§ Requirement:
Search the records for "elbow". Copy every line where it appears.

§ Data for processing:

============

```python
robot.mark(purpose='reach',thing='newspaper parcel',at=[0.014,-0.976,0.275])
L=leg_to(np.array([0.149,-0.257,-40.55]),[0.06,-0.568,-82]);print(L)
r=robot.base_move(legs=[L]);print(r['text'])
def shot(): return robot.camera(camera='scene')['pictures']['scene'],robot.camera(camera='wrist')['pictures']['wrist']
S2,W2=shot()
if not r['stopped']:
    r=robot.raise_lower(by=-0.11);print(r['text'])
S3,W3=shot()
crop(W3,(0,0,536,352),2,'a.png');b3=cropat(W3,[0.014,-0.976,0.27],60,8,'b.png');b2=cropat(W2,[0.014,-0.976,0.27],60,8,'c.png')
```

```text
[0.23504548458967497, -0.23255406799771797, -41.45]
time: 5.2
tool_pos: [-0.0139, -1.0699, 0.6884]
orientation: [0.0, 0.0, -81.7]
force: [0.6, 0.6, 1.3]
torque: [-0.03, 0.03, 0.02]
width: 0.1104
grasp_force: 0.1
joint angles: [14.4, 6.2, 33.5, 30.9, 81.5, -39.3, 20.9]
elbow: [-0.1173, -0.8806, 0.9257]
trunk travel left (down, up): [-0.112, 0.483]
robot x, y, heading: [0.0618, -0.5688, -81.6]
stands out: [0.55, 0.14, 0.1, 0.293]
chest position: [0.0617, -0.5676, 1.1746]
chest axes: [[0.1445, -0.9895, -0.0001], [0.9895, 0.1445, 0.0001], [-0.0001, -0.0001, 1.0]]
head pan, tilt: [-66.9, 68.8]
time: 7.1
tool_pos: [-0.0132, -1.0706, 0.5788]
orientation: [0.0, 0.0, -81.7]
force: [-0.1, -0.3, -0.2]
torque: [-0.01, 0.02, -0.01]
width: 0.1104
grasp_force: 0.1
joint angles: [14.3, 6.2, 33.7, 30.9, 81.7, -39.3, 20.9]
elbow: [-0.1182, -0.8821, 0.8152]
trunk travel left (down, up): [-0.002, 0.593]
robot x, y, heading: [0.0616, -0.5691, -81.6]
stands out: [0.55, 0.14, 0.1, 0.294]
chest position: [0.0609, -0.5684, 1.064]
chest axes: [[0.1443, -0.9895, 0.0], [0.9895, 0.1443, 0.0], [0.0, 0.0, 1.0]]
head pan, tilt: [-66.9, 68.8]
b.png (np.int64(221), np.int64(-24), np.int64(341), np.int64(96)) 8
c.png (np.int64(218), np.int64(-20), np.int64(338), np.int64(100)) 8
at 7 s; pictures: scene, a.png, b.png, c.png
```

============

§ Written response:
elbow: [-0.1173, -0.8806, 0.9257]
elbow: [-0.1182, -0.8821, 0.8152]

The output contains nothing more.